Ainda adolescente, entrou no treino budista, aprendendo cânticos, regras disciplinares e textos clássicos usados nos mosteiros de Goryeo. Monges mais velhos introduziram-no aos caracteres chineses e à leitura historiográfica que mais tarde sustentaria as suas compilações.
No início dos vinte anos, Iryeon aprofundou o estudo de sutras, comentários e manuais de meditação que circulavam pelos templos de Goryeo. Também absorveu tradições orais locais, histórias de origem de templos e lendas regionais partilhadas por peregrinos e abades.
A incursão mongol de 1231 perturbou viagens, templos e a conservação de registos em toda Goryeo, tornando visível a ameaça de perda cultural. A violência e o deslocamento aguçaram a sua consciência de que textos, lendas e arquivos de templos podiam desaparecer rapidamente.
Quando a corte de Goryeo se transferiu para a Ilha de Ganghwa por motivos de defesa, mosteiros e comunidades reorganizaram-se em torno da logística de guerra. Iryeon viu como a crise política alterava o que podia ser ensinado, copiado e preservado nas bibliotecas dos templos.
Na meia-idade, foi reconhecido pela exposição clara da doutrina budista e pelo manuseio cuidadoso de fontes clássicas. Discípulos e pares buscavam a sua orientação, e ele começou a recolher fragmentos escritos e relatos orais de várias regiões.
Iryeon deslocou-se entre mosteiros para consultar inscrições em estelas, registos de templos e notas genealógicas mantidas por abades. Essas viagens permitiram-lhe comparar versões divergentes de relatos e notar como a memória local preservava histórias alternativas.
Cultivou relações com monges, autoridades locais e patronos letrados que tinham acesso a manuscritos raros e saber regional. Por meio dessa rede, reuniu histórias de milagres budistas e tradições antigas ligadas à era dos Três Reinos.
À medida que guerras e negociações prosseguiam, Iryeon concentrou-se na resistência cultural em vez de na política partidária. Tratou lendas e narrativas budistas como um arquivo moral, preservando a identidade num período de exigências de tributo e instabilidade.
Após 1259, Goryeo avançou cada vez mais para a acomodação com o Império Mongol, alterando prioridades da corte e a ordem social.
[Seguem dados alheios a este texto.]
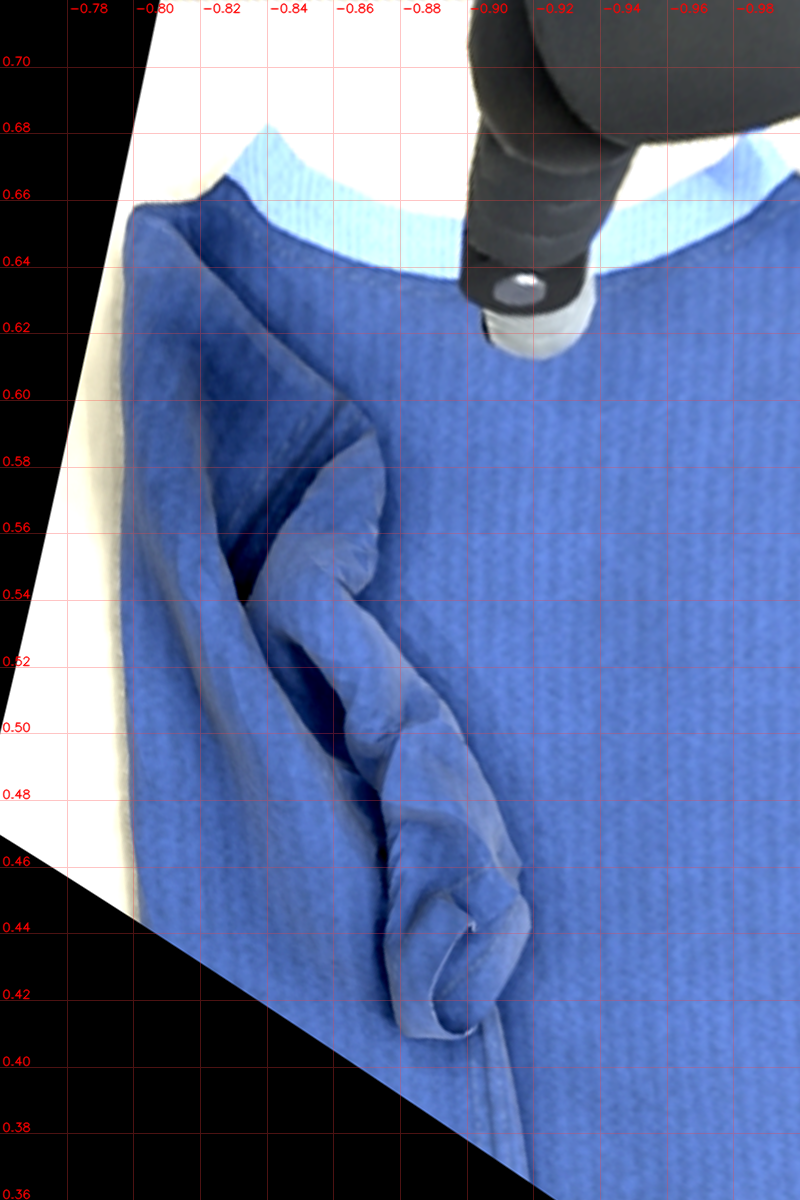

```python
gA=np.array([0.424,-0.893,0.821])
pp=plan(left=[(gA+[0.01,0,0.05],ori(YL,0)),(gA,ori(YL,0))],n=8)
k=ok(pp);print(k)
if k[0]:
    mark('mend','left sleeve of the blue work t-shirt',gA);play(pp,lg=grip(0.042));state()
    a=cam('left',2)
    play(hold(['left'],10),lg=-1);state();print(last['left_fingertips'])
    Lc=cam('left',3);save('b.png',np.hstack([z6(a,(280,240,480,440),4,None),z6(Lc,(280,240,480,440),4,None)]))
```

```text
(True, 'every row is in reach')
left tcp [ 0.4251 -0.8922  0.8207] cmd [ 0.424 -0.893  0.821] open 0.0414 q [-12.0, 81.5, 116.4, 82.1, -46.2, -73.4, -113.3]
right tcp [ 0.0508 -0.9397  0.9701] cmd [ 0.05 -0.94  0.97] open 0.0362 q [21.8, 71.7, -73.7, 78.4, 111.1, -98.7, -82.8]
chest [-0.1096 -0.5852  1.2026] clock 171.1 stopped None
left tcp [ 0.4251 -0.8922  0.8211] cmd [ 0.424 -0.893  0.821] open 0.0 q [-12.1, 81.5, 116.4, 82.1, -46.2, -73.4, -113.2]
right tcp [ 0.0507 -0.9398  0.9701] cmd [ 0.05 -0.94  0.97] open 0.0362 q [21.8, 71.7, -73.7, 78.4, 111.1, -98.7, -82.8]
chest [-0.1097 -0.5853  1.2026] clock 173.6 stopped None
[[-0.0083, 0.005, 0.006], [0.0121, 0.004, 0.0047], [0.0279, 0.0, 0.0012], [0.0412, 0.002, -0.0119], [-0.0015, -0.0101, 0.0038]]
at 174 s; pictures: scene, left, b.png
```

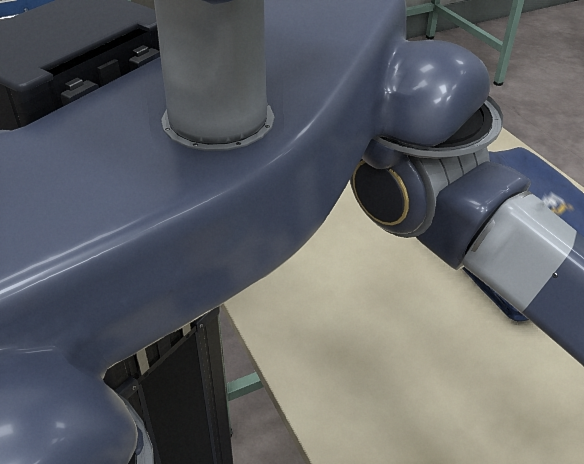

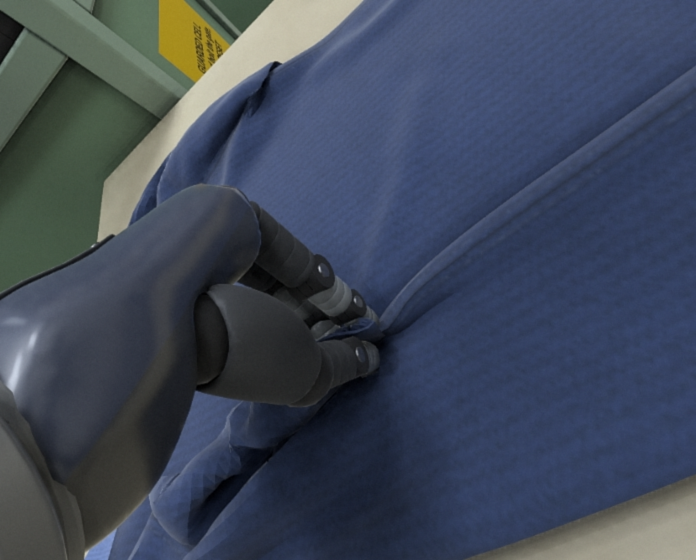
Iryeon interpretou o momento como um aviso de que registos antigos e tradições locais podiam ser reescritos ou esquecidos.
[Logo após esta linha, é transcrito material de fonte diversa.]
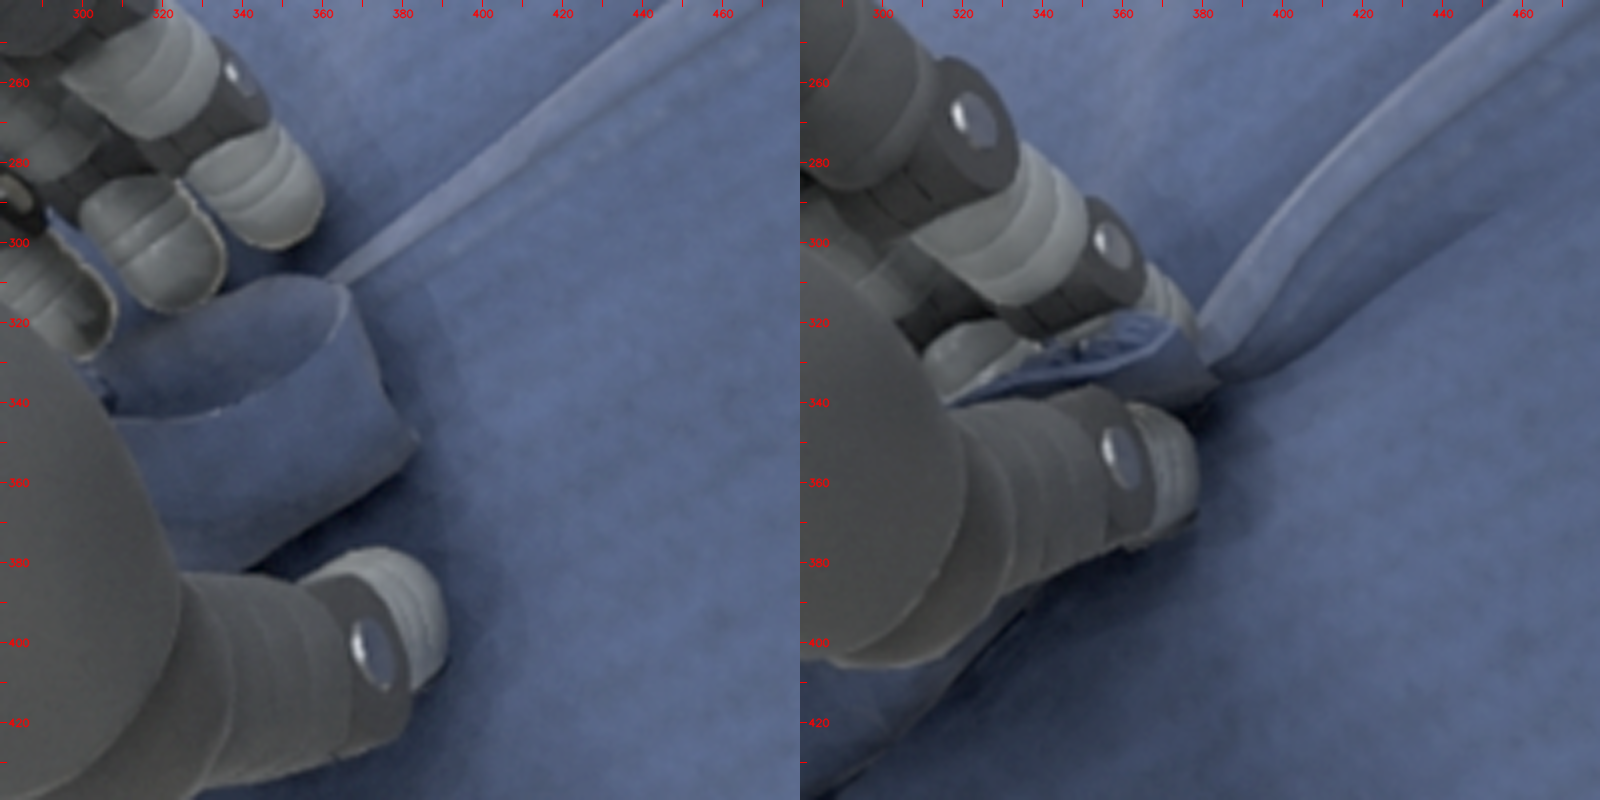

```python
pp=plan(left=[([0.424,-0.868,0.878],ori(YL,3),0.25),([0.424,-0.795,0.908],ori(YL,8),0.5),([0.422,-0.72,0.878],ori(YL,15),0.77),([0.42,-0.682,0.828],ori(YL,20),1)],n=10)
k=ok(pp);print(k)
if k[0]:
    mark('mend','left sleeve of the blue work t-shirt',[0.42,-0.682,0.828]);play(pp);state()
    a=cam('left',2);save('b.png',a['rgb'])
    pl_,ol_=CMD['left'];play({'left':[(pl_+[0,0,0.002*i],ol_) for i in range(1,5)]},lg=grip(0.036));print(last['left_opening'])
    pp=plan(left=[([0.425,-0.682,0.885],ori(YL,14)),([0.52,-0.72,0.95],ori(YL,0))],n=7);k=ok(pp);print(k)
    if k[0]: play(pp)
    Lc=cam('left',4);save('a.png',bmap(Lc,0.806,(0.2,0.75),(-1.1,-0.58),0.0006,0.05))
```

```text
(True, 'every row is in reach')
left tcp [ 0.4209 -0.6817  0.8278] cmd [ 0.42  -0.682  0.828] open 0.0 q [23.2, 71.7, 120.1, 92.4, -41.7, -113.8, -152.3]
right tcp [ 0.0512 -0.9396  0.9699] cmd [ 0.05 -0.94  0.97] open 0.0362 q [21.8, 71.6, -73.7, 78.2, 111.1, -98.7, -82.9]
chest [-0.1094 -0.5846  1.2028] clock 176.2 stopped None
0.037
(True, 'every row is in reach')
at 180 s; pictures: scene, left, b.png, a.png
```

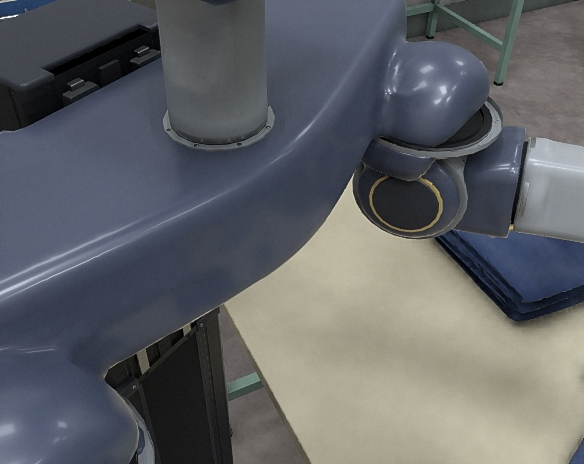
Na casa dos sessenta anos, era tratado como um monge sénior cujo saber unia doutrina, história e cultura regional. Clérigos mais jovens consultavam-no sobre linhagens de templos e histórias de origem, reforçando o seu papel de guardião cuidadoso da memória.
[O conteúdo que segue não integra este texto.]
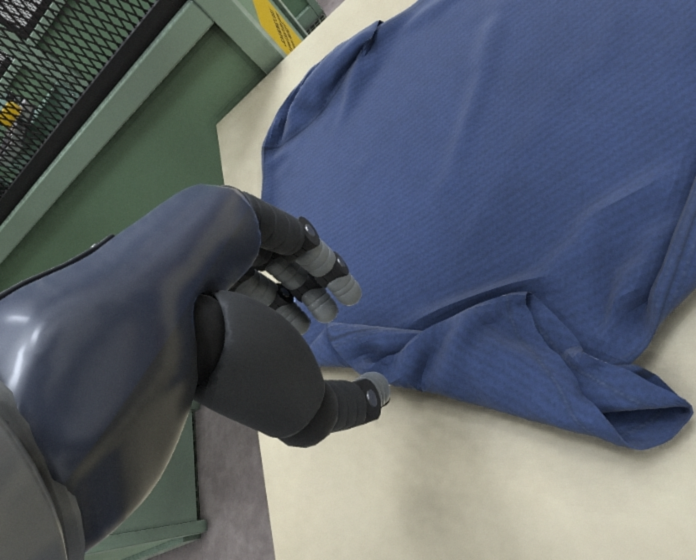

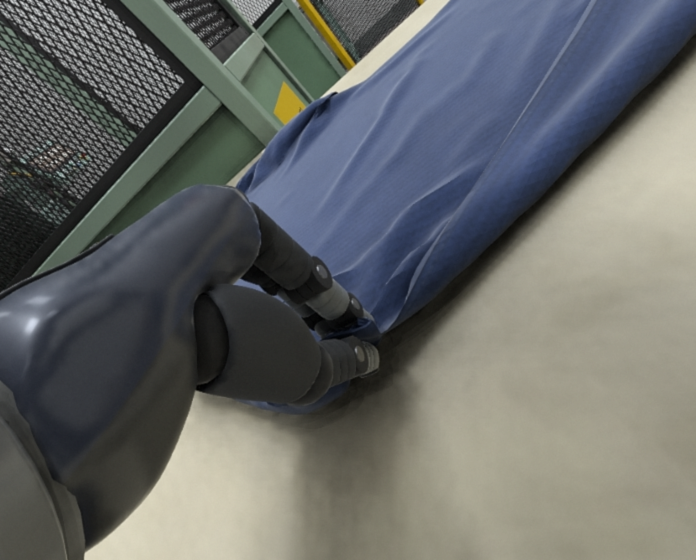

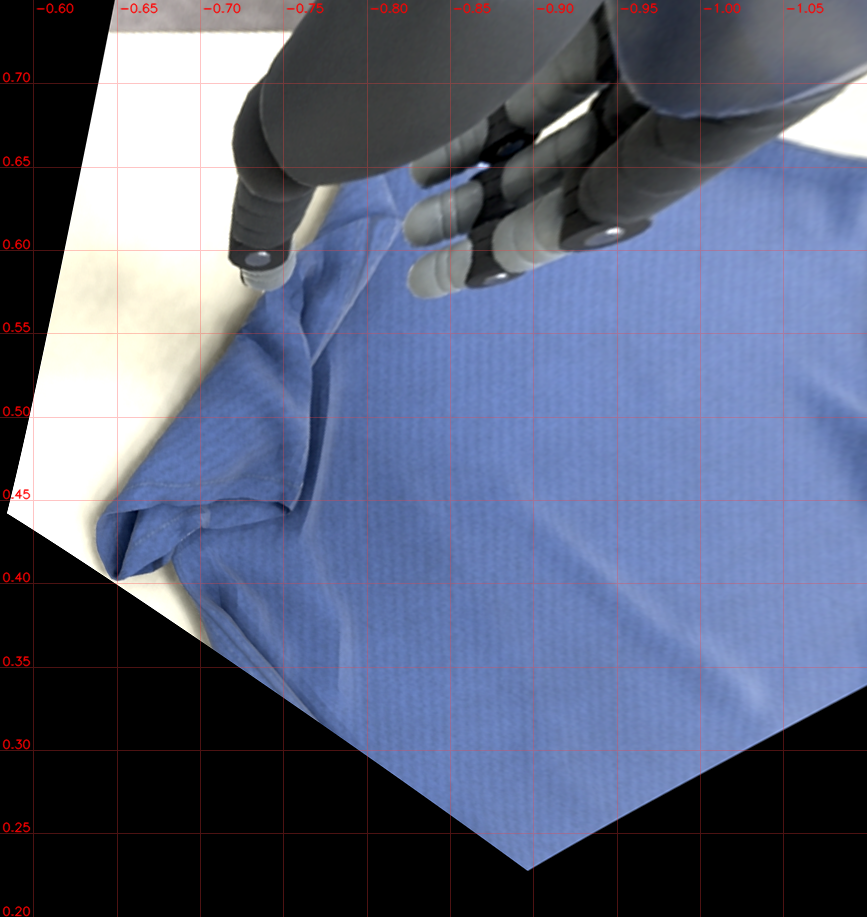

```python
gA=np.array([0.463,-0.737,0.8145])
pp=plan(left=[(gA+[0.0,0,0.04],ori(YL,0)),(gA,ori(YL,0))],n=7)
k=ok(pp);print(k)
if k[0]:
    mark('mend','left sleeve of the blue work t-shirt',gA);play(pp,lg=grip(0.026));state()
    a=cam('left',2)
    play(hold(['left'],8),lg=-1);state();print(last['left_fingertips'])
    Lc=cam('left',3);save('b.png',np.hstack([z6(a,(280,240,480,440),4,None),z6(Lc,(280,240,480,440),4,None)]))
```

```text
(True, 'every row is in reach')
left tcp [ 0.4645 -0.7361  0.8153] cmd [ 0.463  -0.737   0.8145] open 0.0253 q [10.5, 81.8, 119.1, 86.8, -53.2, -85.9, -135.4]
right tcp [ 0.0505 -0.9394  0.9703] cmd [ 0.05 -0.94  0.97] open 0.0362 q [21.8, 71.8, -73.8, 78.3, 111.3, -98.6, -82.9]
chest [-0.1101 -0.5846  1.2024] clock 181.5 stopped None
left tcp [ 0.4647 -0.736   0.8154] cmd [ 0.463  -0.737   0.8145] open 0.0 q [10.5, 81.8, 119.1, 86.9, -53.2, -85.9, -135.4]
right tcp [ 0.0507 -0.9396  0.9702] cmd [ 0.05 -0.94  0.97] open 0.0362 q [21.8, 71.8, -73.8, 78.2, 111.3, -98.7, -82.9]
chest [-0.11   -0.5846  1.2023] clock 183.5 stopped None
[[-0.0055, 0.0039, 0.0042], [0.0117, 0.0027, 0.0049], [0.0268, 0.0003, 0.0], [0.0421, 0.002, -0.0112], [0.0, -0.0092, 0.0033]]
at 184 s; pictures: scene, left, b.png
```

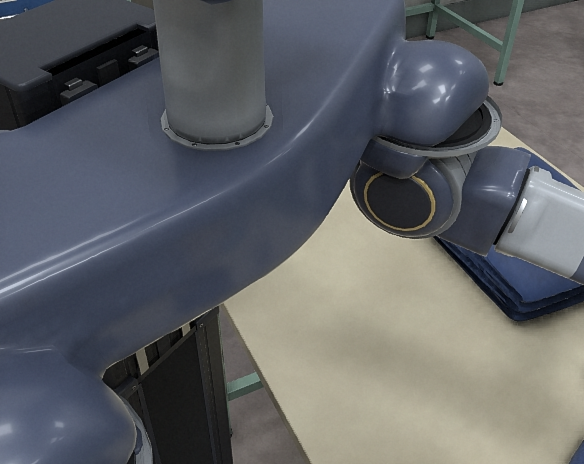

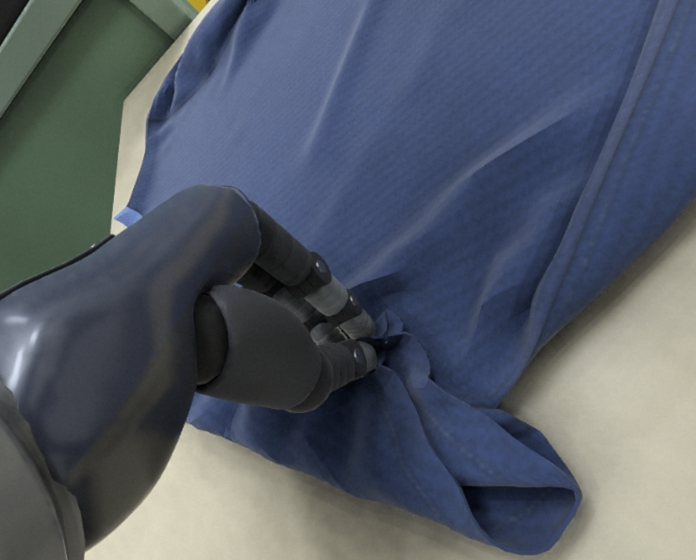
Quando a capital regressou de Ganghwa e a estrutura do longo conflito mudou, surgiram novas facções e prioridades políticas. A atenção de Iryeon voltou-se para compilar uma narrativa resistente do passado coreano, capaz de sobreviver a mudanças de regime.
Começou a ordenar anotações, excertos e relatos orais numa compilação coerente que combinava história, mito e exemplos budistas. A obra visava preservar histórias não registradas nas crónicas oficiais da corte e ensinar a causalidade moral.
No início da década de 1280, integrou tradições como a lenda fundacional de Tan'gun e relatos de milagres da era de Silla, com fontes citadas e comentários. O seu método equilibrava reverência e estrutura editorial, registrando variantes em vez de apagá-las.
Iryeon finalizou o Samguk Yusa, preservando lendas, biografias, origens de templos e episódios budistas ao longo dos Três Reinos e períodos posteriores. A compilação complementou as histórias oficiais ao salvar aquilo que os anais centrados na corte muitas vezes excluíam.
Nos seus últimos anos, usou as narrativas compiladas para ensinar impermanência, consequência kármica e o poder dos votos. Os alunos aprenderam a ler inscrições e comparar fontes, fortalecendo uma tradição monástica erudita sob uma política em transformação.
Iryeon morreu em 1289, deixando uma compilação que se tornou essencial para a memória cultural coreana. Estudiosos posteriores recorreram ao Samguk Yusa em busca de mitos, história religiosa e narrativas antigas que, de outro modo, se perderiam para a guerra e o tempo.